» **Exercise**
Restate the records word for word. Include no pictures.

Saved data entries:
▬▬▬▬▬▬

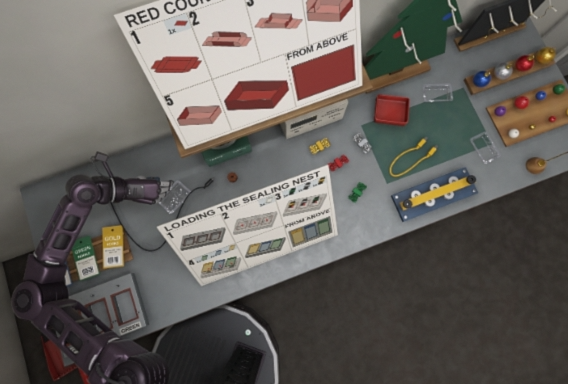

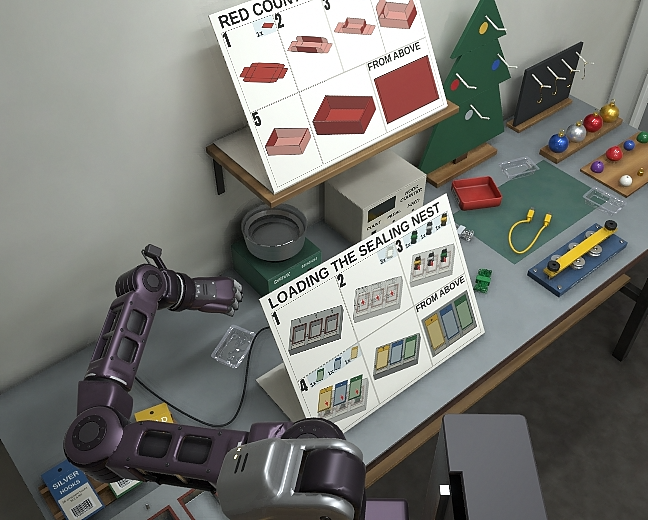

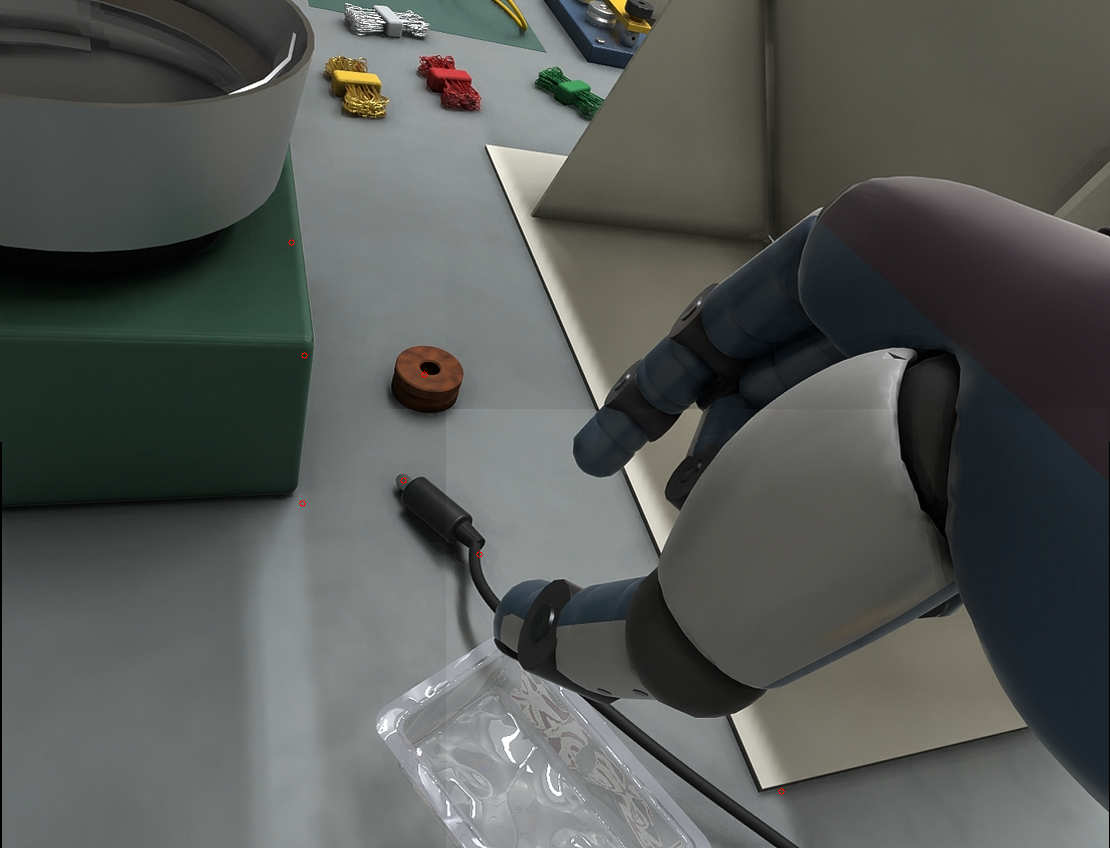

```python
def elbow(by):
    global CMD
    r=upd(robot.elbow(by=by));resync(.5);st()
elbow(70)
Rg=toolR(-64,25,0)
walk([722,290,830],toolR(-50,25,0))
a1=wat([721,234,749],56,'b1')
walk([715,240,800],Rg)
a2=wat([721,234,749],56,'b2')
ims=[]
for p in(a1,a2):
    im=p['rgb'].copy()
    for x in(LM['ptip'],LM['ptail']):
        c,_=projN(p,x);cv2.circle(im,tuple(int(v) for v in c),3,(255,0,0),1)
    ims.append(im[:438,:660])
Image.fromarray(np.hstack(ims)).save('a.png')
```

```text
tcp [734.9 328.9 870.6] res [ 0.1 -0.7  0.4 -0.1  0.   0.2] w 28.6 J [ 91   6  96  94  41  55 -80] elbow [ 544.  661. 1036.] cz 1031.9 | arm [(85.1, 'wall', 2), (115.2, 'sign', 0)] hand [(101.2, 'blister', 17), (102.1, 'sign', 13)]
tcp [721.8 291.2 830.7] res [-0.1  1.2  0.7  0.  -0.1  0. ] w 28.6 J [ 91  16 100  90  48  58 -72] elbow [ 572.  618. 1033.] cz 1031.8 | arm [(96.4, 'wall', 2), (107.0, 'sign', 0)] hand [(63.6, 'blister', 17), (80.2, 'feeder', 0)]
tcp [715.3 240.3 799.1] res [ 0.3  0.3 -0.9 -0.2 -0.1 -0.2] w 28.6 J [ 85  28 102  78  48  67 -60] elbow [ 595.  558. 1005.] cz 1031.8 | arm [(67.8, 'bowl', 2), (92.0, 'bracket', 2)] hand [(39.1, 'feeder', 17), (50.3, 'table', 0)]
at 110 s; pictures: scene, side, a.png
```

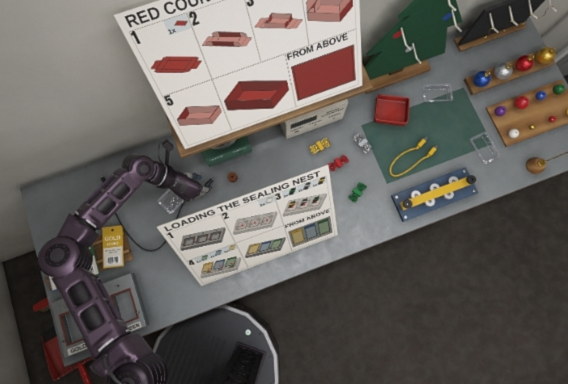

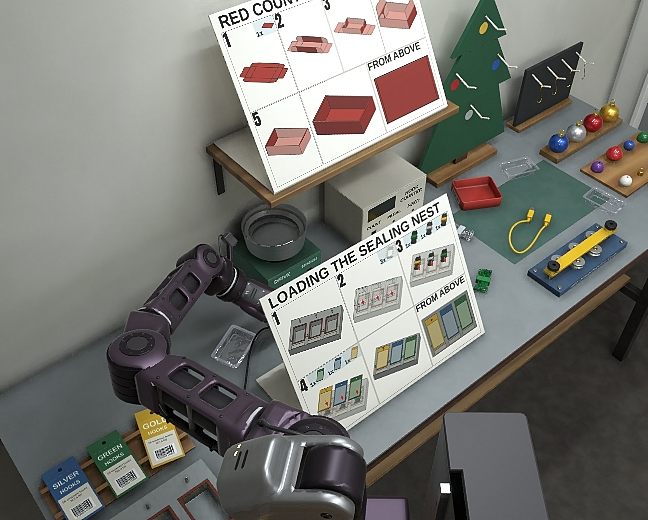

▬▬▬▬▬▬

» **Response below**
```python
def elbow(by):
    global CMD
    r=upd(robot.elbow(by=by));resync(.5);st()
elbow(70)
Rg=toolR(-64,25,0)
walk([722,290,830],toolR(-50,25,0))
a1=wat([721,234,749],56,'b1')
walk([715,240,800],Rg)
a2=wat([721,234,749],56,'b2')
ims=[]
for p in(a1,a2):
    im=p['rgb'].copy()
    for x in(LM['ptip'],LM['ptail']):
        c,_=projN(p,x);cv2.circle(im,tuple(int(v) for v in c),3,(255,0,0),1)
    ims.append(im[:438,:660])
Image.fromarray(np.hstack(ims)).save('a.png')
```

```text
tcp [734.9 328.9 870.6] res [ 0.1 -0.7  0.4 -0.1  0.   0.2] w 28.6 J [ 91   6  96  94  41  55 -80] elbow [ 544.  661. 1036.] cz 1031.9 | arm [(85.1, 'wall', 2), (115.2, 'sign', 0)] hand [(101.2, 'blister', 17), (102.1, 'sign', 13)]
tcp [721.8 291.2 830.7] res [-0.1  1.2  0.7  0.  -0.1  0. ] w 28.6 J [ 91  16 100  90  48  58 -72] elbow [ 572.  618. 1033.] cz 1031.8 | arm [(96.4, 'wall', 2), (107.0, 'sign', 0)] hand [(63.6, 'blister', 17), (80.2, 'feeder', 0)]
tcp [715.3 240.3 799.1] res [ 0.3  0.3 -0.9 -0.2 -0.1 -0.2] w 28.6 J [ 85  28 102  78  48  67 -60] elbow [ 595.  558. 1005.] cz 1031.8 | arm [(67.8, 'bowl', 2), (92.0, 'bracket', 2)] hand [(39.1, 'feeder', 17), (50.3, 'table', 0)]
at 110 s; pictures: scene, side, a.png
```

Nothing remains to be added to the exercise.